Gigabyte Technology Adopts CXL Memory Pooling for AI Servers
Gigabyte Technology is integrating Compute Express Link (CXL) memory pooling into its AI server infrastructure to address hardware bottlenecks and enhance performance for large-scale AI workloads.

Gigabyte Technology is incorporating Compute Express Link (CXL) memory pooling to enhance the efficiency and scalability of AI servers. This initiative aims to address the limitations of current compute architectures that struggle with the memory demands of increasingly complex AI models, such as Meta's 405-billion-parameter Llama 3.1.
The traditional approach, where processors and accelerators rely on isolated local memory, often leads to data transfer inefficiencies and performance bottlenecks. CXL technology introduces a shared memory pool, allowing different computing components to dynamically access and share memory resources as needed. This reduces latency and improves overall resource utilization, crucial for efficiently processing vast datasets.

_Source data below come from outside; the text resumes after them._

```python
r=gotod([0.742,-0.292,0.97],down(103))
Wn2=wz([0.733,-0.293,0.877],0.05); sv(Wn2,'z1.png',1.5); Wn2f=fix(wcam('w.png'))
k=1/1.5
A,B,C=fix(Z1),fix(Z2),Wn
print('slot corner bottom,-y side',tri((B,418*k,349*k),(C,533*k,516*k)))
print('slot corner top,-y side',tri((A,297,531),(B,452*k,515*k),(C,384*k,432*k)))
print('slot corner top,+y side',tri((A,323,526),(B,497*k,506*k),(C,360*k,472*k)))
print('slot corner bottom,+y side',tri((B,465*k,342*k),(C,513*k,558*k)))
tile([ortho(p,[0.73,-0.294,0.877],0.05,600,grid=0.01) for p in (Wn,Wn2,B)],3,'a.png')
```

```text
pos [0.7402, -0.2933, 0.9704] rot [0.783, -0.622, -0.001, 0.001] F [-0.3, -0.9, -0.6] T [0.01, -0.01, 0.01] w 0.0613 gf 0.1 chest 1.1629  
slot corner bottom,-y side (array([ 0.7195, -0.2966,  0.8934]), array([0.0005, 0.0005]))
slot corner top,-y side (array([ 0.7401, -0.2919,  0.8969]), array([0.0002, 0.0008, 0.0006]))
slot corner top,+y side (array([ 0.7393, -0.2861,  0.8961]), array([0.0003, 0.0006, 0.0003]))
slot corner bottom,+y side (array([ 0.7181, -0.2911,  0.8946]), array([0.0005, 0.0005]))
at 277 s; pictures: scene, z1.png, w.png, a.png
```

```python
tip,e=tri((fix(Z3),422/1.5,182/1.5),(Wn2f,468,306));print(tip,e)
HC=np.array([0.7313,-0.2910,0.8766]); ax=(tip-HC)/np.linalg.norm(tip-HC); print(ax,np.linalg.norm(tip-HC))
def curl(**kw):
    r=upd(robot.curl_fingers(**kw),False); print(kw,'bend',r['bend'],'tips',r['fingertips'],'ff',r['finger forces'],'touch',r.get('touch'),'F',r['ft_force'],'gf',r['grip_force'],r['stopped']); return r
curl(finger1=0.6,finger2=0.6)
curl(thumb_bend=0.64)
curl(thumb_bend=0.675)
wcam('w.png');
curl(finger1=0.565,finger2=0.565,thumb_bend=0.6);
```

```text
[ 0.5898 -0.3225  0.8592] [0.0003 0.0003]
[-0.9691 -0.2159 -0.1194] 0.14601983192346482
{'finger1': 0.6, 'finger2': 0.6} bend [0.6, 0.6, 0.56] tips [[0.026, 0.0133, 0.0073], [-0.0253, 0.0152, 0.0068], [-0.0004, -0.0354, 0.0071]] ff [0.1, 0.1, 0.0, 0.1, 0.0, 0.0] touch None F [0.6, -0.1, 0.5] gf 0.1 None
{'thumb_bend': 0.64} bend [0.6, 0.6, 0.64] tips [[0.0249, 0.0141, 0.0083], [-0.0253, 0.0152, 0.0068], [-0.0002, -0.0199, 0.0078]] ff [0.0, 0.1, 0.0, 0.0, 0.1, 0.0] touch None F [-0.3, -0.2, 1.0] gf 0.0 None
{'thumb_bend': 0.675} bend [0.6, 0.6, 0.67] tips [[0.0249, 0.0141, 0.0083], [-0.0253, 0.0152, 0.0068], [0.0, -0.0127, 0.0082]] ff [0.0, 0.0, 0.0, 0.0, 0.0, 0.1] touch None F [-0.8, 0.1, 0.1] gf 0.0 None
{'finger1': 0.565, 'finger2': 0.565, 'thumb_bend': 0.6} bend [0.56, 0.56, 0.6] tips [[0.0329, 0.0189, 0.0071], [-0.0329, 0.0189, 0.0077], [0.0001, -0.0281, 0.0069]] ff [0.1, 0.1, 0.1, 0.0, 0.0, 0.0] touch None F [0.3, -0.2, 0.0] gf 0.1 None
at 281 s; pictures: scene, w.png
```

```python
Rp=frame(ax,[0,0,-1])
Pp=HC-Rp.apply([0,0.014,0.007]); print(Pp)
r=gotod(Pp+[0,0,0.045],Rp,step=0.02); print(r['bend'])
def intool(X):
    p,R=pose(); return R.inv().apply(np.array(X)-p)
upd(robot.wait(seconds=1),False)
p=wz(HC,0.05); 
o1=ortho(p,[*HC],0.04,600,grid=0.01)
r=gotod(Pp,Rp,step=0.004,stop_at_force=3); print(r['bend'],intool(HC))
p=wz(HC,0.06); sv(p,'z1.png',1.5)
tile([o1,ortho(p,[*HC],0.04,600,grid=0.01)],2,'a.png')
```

Gigabyte is developing servers that leverage this technology to provide a unified memory resource. This approach can significantly boost memory utilization, potentially by up to 50%, and offers high throughput capabilities, essential for data-intensive AI training, inference, and large-scale simulations. CXL 3.0, for example, provides 128 GB/s of bidirectional bandwidth.
By optimizing data movement and resource allocation, CXL memory pooling not only accelerates AI workloads but also contributes to more sustainable data center operations through improved energy efficiency. Gigabyte's adoption of CXL signals a move towards more flexible and powerful computing infrastructure for the evolving AI landscape.